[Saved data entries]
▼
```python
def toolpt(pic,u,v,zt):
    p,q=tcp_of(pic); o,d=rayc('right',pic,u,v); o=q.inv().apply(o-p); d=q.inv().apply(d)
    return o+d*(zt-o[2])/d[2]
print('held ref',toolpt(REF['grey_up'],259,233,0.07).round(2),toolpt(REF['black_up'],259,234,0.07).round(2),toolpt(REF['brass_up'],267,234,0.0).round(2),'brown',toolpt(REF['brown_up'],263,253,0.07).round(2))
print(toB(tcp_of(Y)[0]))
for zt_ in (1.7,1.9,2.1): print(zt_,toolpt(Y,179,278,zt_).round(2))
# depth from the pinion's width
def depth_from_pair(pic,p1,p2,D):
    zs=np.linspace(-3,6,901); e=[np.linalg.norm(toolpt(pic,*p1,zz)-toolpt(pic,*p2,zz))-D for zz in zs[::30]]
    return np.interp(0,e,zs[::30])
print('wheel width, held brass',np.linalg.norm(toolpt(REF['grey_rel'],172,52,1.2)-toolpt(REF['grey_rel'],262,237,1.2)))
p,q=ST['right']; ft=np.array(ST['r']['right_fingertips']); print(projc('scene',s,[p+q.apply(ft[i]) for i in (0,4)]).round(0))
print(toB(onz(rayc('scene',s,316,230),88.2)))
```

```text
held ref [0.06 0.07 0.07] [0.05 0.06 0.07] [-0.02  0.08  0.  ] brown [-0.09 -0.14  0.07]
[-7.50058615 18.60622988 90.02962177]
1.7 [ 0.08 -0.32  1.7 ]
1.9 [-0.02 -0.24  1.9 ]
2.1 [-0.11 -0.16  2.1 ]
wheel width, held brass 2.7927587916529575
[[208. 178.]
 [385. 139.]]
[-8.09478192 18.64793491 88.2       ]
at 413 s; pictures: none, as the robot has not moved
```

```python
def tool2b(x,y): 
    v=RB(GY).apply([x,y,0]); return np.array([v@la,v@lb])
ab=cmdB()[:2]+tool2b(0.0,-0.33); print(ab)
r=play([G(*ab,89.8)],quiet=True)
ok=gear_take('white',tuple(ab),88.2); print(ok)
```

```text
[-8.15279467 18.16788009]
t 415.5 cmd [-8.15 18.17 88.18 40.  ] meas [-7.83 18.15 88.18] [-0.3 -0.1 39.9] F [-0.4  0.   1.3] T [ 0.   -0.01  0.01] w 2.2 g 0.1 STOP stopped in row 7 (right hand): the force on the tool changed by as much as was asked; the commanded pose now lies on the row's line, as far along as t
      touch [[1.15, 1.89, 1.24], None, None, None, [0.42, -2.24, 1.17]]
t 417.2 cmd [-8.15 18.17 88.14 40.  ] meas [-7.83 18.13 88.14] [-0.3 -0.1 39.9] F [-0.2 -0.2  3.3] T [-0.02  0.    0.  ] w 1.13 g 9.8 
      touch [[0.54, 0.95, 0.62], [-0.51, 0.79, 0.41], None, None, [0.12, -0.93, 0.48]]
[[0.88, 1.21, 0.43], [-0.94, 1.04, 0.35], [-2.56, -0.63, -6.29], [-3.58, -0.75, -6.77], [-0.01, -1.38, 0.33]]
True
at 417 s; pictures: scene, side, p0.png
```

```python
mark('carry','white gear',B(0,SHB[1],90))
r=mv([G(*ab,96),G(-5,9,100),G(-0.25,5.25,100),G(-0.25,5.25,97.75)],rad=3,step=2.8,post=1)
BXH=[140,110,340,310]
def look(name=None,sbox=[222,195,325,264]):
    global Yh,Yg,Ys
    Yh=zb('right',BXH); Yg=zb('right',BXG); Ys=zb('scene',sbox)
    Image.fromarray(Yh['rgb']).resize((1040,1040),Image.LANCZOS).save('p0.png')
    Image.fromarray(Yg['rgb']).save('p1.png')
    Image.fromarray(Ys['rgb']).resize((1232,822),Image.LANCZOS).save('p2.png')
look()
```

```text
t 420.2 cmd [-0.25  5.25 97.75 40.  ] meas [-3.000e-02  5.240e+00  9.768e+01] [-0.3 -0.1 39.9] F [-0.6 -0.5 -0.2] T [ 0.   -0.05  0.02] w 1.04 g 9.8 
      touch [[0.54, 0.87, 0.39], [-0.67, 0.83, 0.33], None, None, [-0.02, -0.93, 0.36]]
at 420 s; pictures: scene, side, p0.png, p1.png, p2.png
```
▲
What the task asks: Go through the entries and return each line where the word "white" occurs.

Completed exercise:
ok=gear_take('white',tuple(ab),88.2); print(ok)
mark('carry','white gear',B(0,SHB[1],90))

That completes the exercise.